X
Захарьев-Овинов ничего не возразил на слова эти. Он сидел неподвижно; ни одна черта его как бы застывшего лица не дрогнула; прекрасные и холодные глаза глядели прямо в глаза священника. Этот взгляд, полный притягательной силы и власти, смутил бы всякого своей загадочностью, чем-то особенным, неизъяснимым, что в нем заключалось. Самый смелый и самоуверенный человек вряд ли бы его вынес.
Между тем отец Николай не только не смутился, но даже все пристальнее, все глубже всматривался в глаза брата и, казалось, начинал все яснее читать в них братнюю душу.
Сам он преображался с каждым мгновением. Простые и добрые черты его лица озарялись теперь высоким вдохновением, и в то же время в них разлита была большая скорбь и жалость.

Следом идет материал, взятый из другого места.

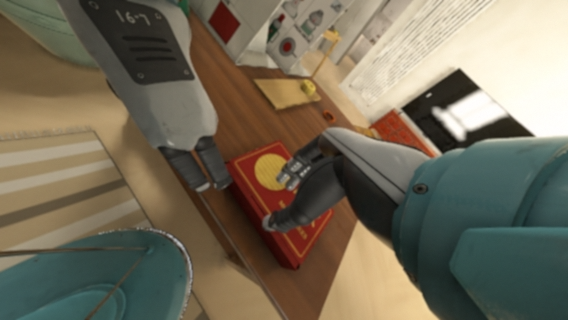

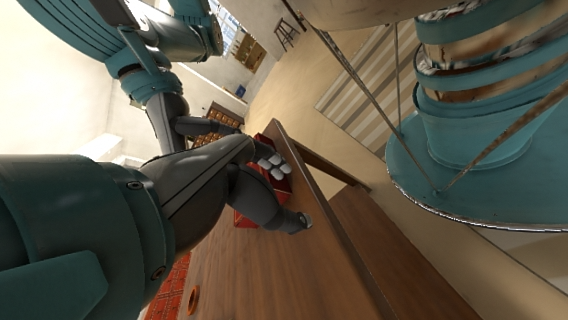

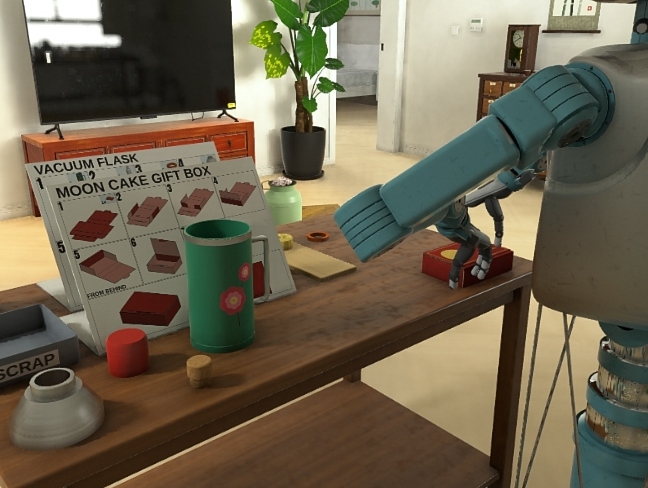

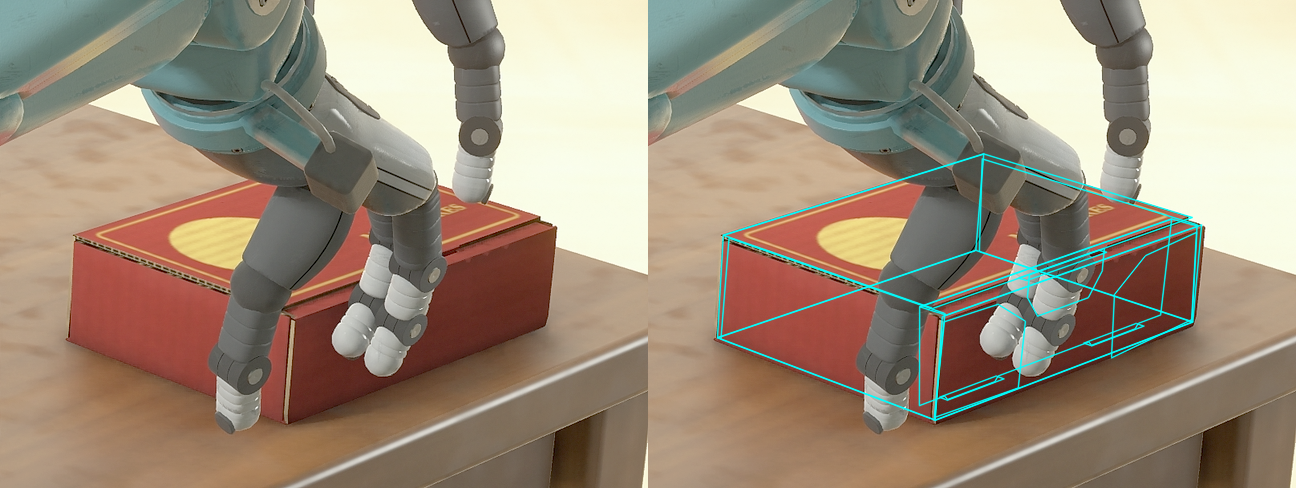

– Да, Юрий, – повторил он с непоколебимой уверенностью. – Ты живешь без любви, а стало быть, без Бога! Ты ходишь в непроглядной, погибельной темноте, и обуянный себялюбием и гордостью мнишь, что поднялся на светлую высоту… Но то, что ты принимаешь за свет, не есть свет истины, ибо истинный свет и освещает, и согревает, а тебе холодно… Твой свет только слепит и повергает в холод вечного мрака и отчаяния… И ты уже ослеплен!.. Но милосердие Божие безгранично – ты можешь прозреть снова!..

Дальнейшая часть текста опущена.